MicroRNAs As Circulating Biomarkers for Heart Failure: Questions About MiR-423-5p
To the Editor:
With great interest, we read the recent article by Tijsen et al,1 who claimed to have identified several microRNAs (miRNAs) that may serve as attractive biomarker candidates for heart failure (HF), among which miR423-5p was most highly related to the clinical diagnosis of HF. We have concerns regarding the validity and completeness of presentation of statistical analyses, as well as regarding the study population that limit information gained from this publication.
One of the major limitations of this study is sample size. Even the highest number of cases in any analysis in the study (which seems to be receiver–operator characteristic analysis for HF versus non-HF plus healthy controls) is not large enough to draw a conclusion using the receiver–operator characteristic curve.2 Authors have used c statistic, which represents the area under the receiver–operator curve, a plot of sensitivity versus 1 specificity, to determine the potential of the miRNAs as candidate biomarkers. Although the c statistic provides an estimate of prognostic accuracy, its appropriateness in identifying biomarkers of potential clinical utility was questioned recently.3 This approach is relatively insensitive for detecting moderate effects with potential clinical relevance. Another drawback of this study is that authors did not provide the net reclassification improvement for certain or combination of miRNAs on top of the traditional markers.
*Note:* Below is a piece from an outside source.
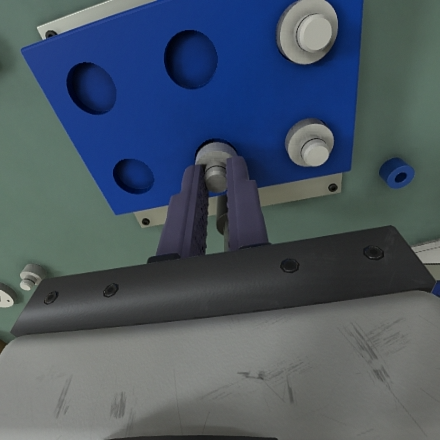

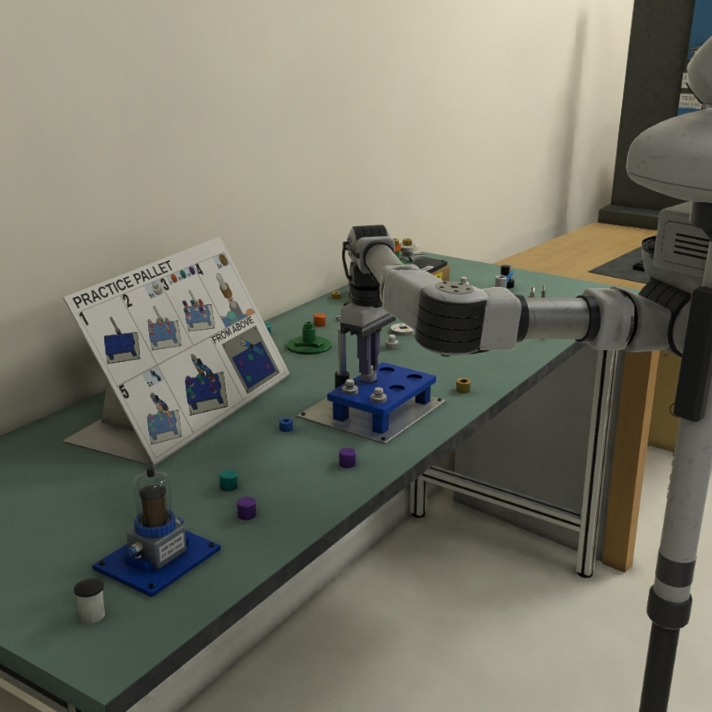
No data are provided whether miRNAs as potential biomarkers for HF are of independent and/or superior diagnostic value to traditional BNP or NT-BNP. Clearly, this would require significantly more patients and work.
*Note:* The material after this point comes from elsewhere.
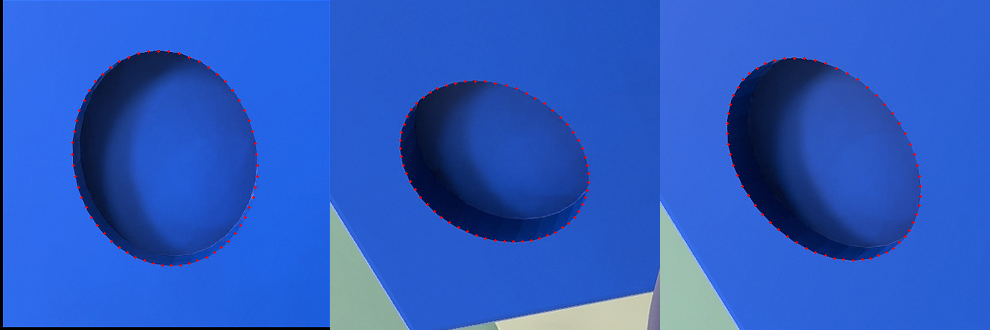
There is a significant difference in age between the healthy controls and HF patients in both the experiments, ie, microarray and real-time PCR. It is known that miRNA expression can significantly change with age.4 Other reasons could be the incidence of single-nucleotide polymorphisms, which are known to influence the expression of mature miRNAs.5 Incidentally, an association between a single-nucleotide polymorphism in miR-423 and age was previously noted,6 and it could be possible that the differences in miR-423 expression between HF patients and healthy controls are merely attributable to differences in age. It is therefore required to include age-matched controls to eliminate the influence of confounding factors in biomarker discovery studies.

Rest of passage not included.